The mycelium grows, absorbing water and filling the gaps between the straw, creating what Klarenbeek considers to be a very strong – yet lightweight – material. What you see at the top of this article is the final chair, dried out and wrapped in bioplastic to stop the mycelium growth getting out of hand.

Think of it as one-piece carpentry. The shape of the chair is deliberately a bit out-there to reflect that it’s a grown, living thing, but there’s no reason you couldn’t just as easily grow yourself a mycelium Chippendale if that’s your taste.

Here’s Klarenbeek, talking to Dezeen:

This chair is really a metaphor for what could be made with this technique of 3D printing a living organism and then have it grow further. It could be a table, a whole interior or even a house.

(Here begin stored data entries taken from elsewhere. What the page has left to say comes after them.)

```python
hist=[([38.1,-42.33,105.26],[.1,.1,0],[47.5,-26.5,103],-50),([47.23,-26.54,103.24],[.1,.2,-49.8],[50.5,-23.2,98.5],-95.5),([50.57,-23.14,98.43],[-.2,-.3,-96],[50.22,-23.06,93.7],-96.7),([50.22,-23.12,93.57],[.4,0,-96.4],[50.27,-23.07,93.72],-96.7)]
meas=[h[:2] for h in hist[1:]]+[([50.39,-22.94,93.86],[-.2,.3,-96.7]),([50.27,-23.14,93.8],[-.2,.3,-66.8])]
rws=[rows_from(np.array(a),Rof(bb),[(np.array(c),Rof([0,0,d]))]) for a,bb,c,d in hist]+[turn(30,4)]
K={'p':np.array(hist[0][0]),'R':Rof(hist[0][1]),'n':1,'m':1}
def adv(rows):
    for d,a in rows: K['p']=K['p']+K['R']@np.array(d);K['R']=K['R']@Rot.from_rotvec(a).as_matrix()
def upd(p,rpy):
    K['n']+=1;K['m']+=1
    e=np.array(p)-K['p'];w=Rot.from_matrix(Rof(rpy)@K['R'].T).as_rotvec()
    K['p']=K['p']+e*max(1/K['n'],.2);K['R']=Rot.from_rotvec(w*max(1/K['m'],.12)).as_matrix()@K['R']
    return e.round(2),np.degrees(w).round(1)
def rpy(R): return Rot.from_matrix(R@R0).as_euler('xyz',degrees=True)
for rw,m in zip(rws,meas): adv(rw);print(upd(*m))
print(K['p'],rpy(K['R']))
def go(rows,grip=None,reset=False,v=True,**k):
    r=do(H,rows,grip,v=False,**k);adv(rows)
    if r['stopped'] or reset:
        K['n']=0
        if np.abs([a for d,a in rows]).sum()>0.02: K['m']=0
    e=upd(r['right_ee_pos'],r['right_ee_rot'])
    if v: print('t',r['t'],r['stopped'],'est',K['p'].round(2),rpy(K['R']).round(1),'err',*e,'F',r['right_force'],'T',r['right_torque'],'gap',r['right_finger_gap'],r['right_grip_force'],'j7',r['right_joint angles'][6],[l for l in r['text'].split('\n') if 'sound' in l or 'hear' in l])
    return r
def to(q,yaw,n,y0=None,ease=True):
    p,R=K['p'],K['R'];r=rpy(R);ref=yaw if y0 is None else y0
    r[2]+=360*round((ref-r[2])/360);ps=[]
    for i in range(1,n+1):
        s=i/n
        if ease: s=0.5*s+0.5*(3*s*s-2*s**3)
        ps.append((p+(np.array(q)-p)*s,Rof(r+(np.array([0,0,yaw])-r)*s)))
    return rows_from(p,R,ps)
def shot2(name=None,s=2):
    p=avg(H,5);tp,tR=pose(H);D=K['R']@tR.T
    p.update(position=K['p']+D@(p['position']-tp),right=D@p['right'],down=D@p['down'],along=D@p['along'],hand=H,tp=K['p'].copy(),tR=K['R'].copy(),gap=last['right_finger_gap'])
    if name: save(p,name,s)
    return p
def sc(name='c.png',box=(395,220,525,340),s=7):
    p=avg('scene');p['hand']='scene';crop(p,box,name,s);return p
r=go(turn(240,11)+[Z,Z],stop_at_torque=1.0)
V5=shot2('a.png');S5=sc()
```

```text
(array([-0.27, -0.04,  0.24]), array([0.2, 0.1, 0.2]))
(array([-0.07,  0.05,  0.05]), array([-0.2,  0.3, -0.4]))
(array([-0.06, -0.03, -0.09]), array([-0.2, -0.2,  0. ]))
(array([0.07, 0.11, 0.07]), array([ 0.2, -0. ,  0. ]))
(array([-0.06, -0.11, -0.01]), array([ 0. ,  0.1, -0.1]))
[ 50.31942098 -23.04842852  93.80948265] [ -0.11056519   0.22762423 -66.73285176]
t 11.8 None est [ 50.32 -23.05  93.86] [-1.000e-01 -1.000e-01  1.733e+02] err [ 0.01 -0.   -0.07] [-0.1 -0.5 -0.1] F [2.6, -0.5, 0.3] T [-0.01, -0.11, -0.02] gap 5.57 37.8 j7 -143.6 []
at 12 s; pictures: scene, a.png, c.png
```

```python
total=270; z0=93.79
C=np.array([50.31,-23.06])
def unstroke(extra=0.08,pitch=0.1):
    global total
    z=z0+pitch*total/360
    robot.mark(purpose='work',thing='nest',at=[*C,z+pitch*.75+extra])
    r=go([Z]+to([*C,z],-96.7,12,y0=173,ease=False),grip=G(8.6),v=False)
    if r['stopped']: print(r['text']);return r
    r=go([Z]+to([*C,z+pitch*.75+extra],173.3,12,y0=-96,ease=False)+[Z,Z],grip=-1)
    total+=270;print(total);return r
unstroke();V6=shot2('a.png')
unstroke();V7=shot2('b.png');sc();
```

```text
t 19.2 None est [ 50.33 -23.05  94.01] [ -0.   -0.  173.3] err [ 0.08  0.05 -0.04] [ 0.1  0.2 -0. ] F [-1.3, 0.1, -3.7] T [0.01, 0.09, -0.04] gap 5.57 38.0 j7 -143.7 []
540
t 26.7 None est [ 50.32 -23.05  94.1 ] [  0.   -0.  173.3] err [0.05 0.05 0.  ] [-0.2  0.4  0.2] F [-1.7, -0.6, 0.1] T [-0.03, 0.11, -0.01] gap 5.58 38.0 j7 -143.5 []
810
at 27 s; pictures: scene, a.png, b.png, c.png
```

We could build a house with it.

This isn’t as unbelievable as it sounds – there are a growing number of engineers, architects, designers, and scientists who are experimenting with the strength of natural forms and materials.

German architect Ferdinand Ludwig has spent time growing trees in formations that allow platforms to be more easily suspended between them. The Living, an architectural practice in New York City, has been experimenting with genetically engineering bacteria that will make things like bricks as a waste product. And, for those who truly have no qualms, Mitchell Joachim has drawn up a proposal for a house made of a artificially-grown meat.

It almost makes a fungal chair seem quite tame, really.